Cosmic Ray Small Scale Anisotropies in Slab Turbulence
Marco Kuhlen, Philipp Mertsch, Vo Hong Minh Phan

TL;DR
This paper investigates small-scale anisotropies in cosmic ray arrival directions, proposing a new analytical model that explains observed deviations from isotropy through correlations in turbulent magnetic fields.
Contribution
It introduces a novel analytical approach accounting for flux correlations, explaining small-scale anisotropies in cosmic ray propagation beyond standard diffusion models.
Findings
Analytical model matches numerical simulations of anisotropies.
Higher multipoles are naturally expected from turbulent magnetic fields.
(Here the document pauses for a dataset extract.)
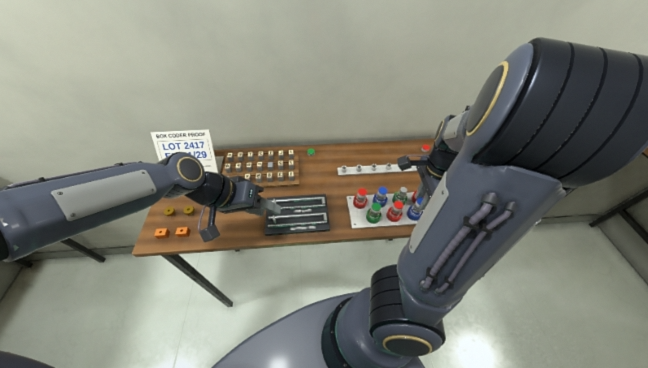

Explains small-scale anisotropies observed by high-statistics observatories.
Abstract
In the standard picture of cosmic ray transport the propagation of charged cosmic rays through turbulent magnetic fields is described as a random walk with cosmic rays scattering on magnetic field turbulence. This is in good agreement with the highly isotropic cosmic ray arrival directions as this diffusion process effectively isotropizes the cosmic ray distribution. High-statistics observatories like IceCube and HAWC have however observed significant deviations from isotropy down to very small angular scales. This is in strong tension with this standard picture of cosmic ray propagation. While large scale multipoles arise naturally, for example due to the earth's motion relative to the isotropic cosmic ray distribution, there is no intuitive mechanism to account for the observed anisotropies at smaller angular scales. By relaxing one of the standard assumptions of quasi linear…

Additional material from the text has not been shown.